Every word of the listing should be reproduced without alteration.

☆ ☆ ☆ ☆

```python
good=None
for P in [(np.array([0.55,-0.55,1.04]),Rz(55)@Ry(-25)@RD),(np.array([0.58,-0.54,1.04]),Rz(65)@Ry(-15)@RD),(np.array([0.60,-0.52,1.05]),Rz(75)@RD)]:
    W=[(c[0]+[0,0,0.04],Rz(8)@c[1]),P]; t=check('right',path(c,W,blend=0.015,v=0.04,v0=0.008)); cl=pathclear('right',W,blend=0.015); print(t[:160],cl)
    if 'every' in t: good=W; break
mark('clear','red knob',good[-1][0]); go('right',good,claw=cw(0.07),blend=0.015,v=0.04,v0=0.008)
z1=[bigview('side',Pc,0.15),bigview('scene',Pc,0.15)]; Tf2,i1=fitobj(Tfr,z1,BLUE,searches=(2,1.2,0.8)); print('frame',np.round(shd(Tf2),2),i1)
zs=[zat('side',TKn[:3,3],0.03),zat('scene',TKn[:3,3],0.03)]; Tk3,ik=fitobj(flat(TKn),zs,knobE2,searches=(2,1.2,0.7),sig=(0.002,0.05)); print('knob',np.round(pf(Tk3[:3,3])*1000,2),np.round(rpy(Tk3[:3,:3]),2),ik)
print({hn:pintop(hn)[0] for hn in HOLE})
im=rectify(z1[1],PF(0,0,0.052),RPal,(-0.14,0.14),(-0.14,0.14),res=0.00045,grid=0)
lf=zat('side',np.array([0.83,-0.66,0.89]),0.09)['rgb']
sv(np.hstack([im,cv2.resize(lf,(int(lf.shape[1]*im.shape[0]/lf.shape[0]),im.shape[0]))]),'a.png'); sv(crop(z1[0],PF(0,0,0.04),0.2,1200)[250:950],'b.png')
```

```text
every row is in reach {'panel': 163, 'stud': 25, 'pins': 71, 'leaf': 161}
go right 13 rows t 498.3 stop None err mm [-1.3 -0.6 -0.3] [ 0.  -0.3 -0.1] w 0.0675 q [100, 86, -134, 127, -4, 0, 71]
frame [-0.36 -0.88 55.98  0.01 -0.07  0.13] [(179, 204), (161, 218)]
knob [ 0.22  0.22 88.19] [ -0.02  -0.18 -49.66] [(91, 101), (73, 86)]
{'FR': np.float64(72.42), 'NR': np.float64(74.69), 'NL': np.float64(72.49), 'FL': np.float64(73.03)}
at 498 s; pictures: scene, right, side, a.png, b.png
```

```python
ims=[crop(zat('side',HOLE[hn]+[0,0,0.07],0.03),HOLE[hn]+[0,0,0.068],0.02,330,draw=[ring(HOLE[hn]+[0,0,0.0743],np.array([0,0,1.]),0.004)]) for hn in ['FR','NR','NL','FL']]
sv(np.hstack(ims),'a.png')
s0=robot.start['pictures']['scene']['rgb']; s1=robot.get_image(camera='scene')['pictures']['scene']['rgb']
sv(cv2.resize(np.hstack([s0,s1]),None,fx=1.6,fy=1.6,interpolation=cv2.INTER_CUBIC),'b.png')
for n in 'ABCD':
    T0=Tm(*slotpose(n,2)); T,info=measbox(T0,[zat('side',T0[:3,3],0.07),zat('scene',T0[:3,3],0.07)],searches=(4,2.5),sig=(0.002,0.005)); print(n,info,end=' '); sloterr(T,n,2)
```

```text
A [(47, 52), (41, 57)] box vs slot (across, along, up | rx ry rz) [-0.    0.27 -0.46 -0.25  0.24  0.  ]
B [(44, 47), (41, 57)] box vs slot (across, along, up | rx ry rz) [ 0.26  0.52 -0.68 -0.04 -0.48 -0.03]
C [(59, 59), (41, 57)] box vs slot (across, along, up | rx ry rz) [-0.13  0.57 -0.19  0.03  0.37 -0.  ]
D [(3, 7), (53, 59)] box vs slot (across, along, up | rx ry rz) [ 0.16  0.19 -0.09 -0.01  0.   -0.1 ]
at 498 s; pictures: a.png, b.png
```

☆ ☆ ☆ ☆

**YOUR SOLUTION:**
```python
good=None
for P in [(np.array([0.55,-0.55,1.04]),Rz(55)@Ry(-25)@RD),(np.array([0.58,-0.54,1.04]),Rz(65)@Ry(-15)@RD),(np.array([0.60,-0.52,1.05]),Rz(75)@RD)]:
    W=[(c[0]+[0,0,0.04],Rz(8)@c[1]),P]; t=check('right',path(c,W,blend=0.015,v=0.04,v0=0.008)); cl=pathclear('right',W,blend=0.015); print(t[:160],cl)
    if 'every' in t: good=W; break
mark('clear','red knob',good[-1][0]); go('right',good,claw=cw(0.07),blend=0.015,v=0.04,v0=0.008)
z1=[bigview('side',Pc,0.15),bigview('scene',Pc,0.15)]; Tf2,i1=fitobj(Tfr,z1,BLUE,searches=(2,1.2,0.8)); print('frame',np.round(shd(Tf2),2),i1)
zs=[zat('side',TKn[:3,3],0.03),zat('scene',TKn[:3,3],0.03)]; Tk3,ik=fitobj(flat(TKn),zs,knobE2,searches=(2,1.2,0.7),sig=(0.002,0.05)); print('knob',np.round(pf(Tk3[:3,3])*1000,2),np.round(rpy(Tk3[:3,:3]),2),ik)
print({hn:pintop(hn)[0] for hn in HOLE})
im=rectify(z1[1],PF(0,0,0.052),RPal,(-0.14,0.14),(-0.14,0.14),res=0.00045,grid=0)
lf=zat('side',np.array([0.83,-0.66,0.89]),0.09)['rgb']
sv(np.hstack([im,cv2.resize(lf,(int(lf.shape[1]*im.shape[0]/lf.shape[0]),im.shape[0]))]),'a.png'); sv(crop(z1[0],PF(0,0,0.04),0.2,1200)[250:950],'b.png')
```

```text
every row is in reach {'panel': 163, 'stud': 25, 'pins': 71, 'leaf': 161}
go right 13 rows t 498.3 stop None err mm [-1.3 -0.6 -0.3] [ 0.  -0.3 -0.1] w 0.0675 q [100, 86, -134, 127, -4, 0, 71]
frame [-0.36 -0.88 55.98  0.01 -0.07  0.13] [(179, 204), (161, 218)]
knob [ 0.22  0.22 88.19] [ -0.02  -0.18 -49.66] [(91, 101), (73, 86)]
{'FR': np.float64(72.42), 'NR': np.float64(74.69), 'NL': np.float64(72.49), 'FL': np.float64(73.03)}
at 498 s; pictures: scene, right, side, a.png, b.png
```

```python
ims=[crop(zat('side',HOLE[hn]+[0,0,0.07],0.03),HOLE[hn]+[0,0,0.068],0.02,330,draw=[ring(HOLE[hn]+[0,0,0.0743],np.array([0,0,1.]),0.004)]) for hn in ['FR','NR','NL','FL']]
sv(np.hstack(ims),'a.png')
s0=robot.start['pictures']['scene']['rgb']; s1=robot.get_image(camera='scene')['pictures']['scene']['rgb']
sv(cv2.resize(np.hstack([s0,s1]),None,fx=1.6,fy=1.6,interpolation=cv2.INTER_CUBIC),'b.png')
for n in 'ABCD':
    T0=Tm(*slotpose(n,2)); T,info=measbox(T0,[zat('side',T0[:3,3],0.07),zat('scene',T0[:3,3],0.07)],searches=(4,2.5),sig=(0.002,0.005)); print(n,info,end=' '); sloterr(T,n,2)
```

```text
A [(47, 52), (41, 57)] box vs slot (across, along, up | rx ry rz) [-0.    0.27 -0.46 -0.25  0.24  0.  ]
B [(44, 47), (41, 57)] box vs slot (across, along, up | rx ry rz) [ 0.26  0.52 -0.68 -0.04 -0.48 -0.03]
C [(59, 59), (41, 57)] box vs slot (across, along, up | rx ry rz) [-0.13  0.57 -0.19  0.03  0.37 -0.  ]
D [(3, 7), (53, 59)] box vs slot (across, along, up | rx ry rz) [ 0.16  0.19 -0.09 -0.01  0.   -0.1 ]
at 498 s; pictures: a.png, b.png
```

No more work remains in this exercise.